The dissent maintains that we should excuse Peoples’ failure to object based on “exceptional circumstances.” But, with respect, Peoples has given us no basis for doing so. Peoples knew about the objection requirement, as he filed more than 20 pages of detailed objections to the magistrate’s report and recommendation. Any suggestion “that his pro se status ... should excuse his failure to object [is] self-defeating because he filed numerous and lucid objections to other sections of the magistrate’s R & R.” Javaherpour, 315 Fed.Appx. at 510. Peoples thus was not blind-sided by the objection requirement, his lengthy objections failed to address the critical issue in the case, and nothing about the objections he did make gave the court any reason to think that the magistrate had erred.

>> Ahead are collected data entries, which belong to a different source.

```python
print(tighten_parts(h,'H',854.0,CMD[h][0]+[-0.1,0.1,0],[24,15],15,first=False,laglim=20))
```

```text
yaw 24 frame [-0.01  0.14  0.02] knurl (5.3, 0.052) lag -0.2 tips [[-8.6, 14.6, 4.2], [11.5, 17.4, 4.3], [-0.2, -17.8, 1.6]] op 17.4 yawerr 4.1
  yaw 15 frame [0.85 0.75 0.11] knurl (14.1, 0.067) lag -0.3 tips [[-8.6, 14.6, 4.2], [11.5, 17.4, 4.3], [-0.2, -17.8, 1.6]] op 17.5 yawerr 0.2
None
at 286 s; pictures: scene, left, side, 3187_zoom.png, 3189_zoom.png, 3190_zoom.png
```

Nor was there anything to the state court lawsuit that Marshall allegedly refused to serve. Prison officials did not treat Hoover’s allegedly retaliatory charge against Peoples for possession of stolen material as a major misconduct violation. Rather, prison officials placed Peoples in administrative segregation for a series of five misconduct charges, ones in which Hoover apparently played no role, or at least Peoples never alleges that he played any role in them. No doubt, a meritless *464lawsuit may form the basis for an access-to-courts claim, Bell v. Johnson, 308 F.3d 594, 607 (6th Cir.2002), but any damages Peoples could have received in this § 1983 action would be nominal at best. It therefore is difficult to maintain that this case presents the kind of “manifest injustice” for which the “exceptional circumstances” doctrine is reserved. See United States v. Markwood, 48 F.3d 969, 974 (6th Cir.1995).

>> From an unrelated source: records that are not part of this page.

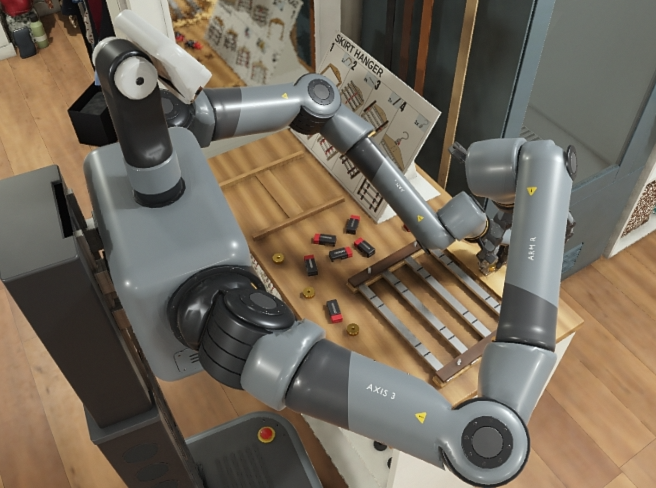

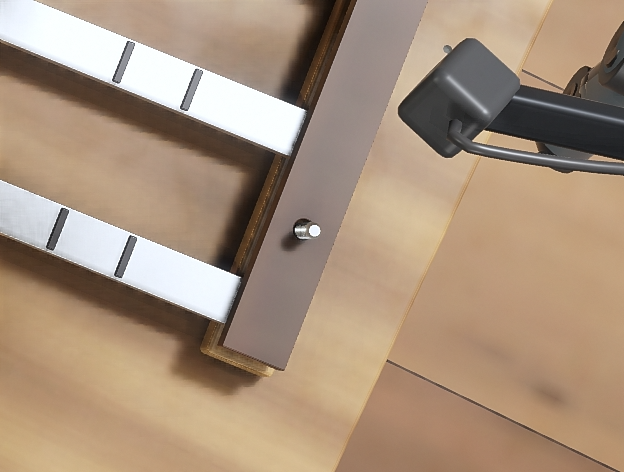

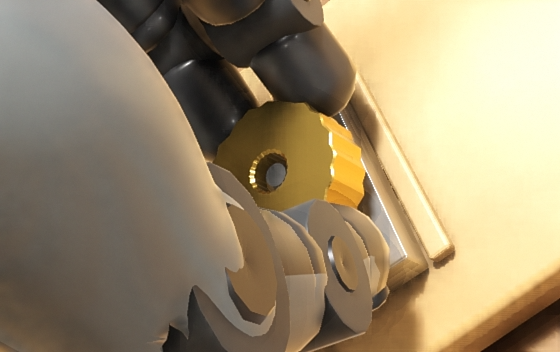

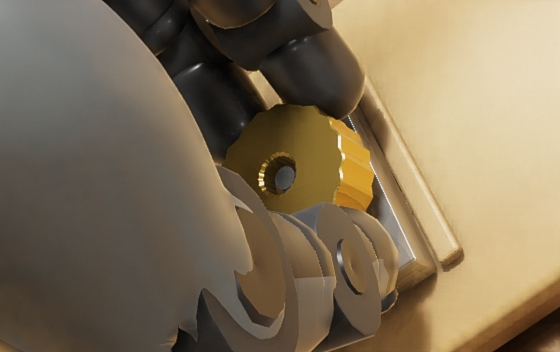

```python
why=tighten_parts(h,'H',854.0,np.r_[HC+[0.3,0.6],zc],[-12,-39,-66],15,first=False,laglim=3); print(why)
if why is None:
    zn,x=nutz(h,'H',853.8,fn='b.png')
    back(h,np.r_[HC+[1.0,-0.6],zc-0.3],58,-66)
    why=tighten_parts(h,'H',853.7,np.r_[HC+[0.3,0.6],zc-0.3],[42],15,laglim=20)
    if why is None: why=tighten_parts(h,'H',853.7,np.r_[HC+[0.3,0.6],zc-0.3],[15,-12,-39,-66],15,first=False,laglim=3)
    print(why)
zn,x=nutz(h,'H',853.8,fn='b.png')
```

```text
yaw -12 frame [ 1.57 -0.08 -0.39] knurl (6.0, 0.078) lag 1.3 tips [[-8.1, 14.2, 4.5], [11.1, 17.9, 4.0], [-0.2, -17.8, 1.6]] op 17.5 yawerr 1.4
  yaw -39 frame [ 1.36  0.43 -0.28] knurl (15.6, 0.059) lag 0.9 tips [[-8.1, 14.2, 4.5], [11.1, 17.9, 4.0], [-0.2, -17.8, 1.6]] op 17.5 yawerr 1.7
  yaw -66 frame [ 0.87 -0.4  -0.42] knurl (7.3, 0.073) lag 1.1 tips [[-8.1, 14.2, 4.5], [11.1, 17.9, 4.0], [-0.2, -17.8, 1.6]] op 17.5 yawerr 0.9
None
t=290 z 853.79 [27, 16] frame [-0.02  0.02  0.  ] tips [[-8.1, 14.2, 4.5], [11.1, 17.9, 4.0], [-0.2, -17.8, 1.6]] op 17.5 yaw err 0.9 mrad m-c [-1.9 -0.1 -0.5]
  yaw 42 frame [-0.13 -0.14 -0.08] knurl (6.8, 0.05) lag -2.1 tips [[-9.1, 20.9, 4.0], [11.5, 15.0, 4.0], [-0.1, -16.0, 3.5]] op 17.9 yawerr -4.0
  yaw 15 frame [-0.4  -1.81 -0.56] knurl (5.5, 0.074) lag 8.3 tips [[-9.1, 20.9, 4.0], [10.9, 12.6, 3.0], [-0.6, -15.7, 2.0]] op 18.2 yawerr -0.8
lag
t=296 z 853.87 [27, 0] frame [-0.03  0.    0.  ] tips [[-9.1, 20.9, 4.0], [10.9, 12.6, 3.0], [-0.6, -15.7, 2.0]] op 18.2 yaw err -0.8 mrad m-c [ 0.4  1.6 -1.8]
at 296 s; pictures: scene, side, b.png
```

Peoples, moreover, had a chance to remedy Marshall’s refusal to serve Hoover properly before the state court dismissed his suit. One month before the state-court dismissal, the Attorney General informed Peoples that service by ordinary mail was insufficient, but Peoples took no action to correct the improper service. While Peoples’ missed opportunity might not in itself be dispositive, it too counsels against finding that exceptional circumstances require us to overlook his forfeiture.
As to the argument that Peoples preserved below — that the district court erred in not allowing him to add new parties and new claims — he is mistaken. Peoples did not show that the parties and claims he sought to add were related to his claim that prison officials interfered with his legal mail. The district court accordingly did not abuse its discretion in denying his requests. See Evans v. Pearson Enters., Inc., 434 F.3d 839, 853 (6th Cir.2006).
Because appointing counsel to address unpreserved or otherwise meritless claims would serve no useful purpose, we deny Peoples’ motion to appoint counsel.
III.
For these reasons, we affirm the judgment of the district court and deny Peoples’ motion to appoint counsel.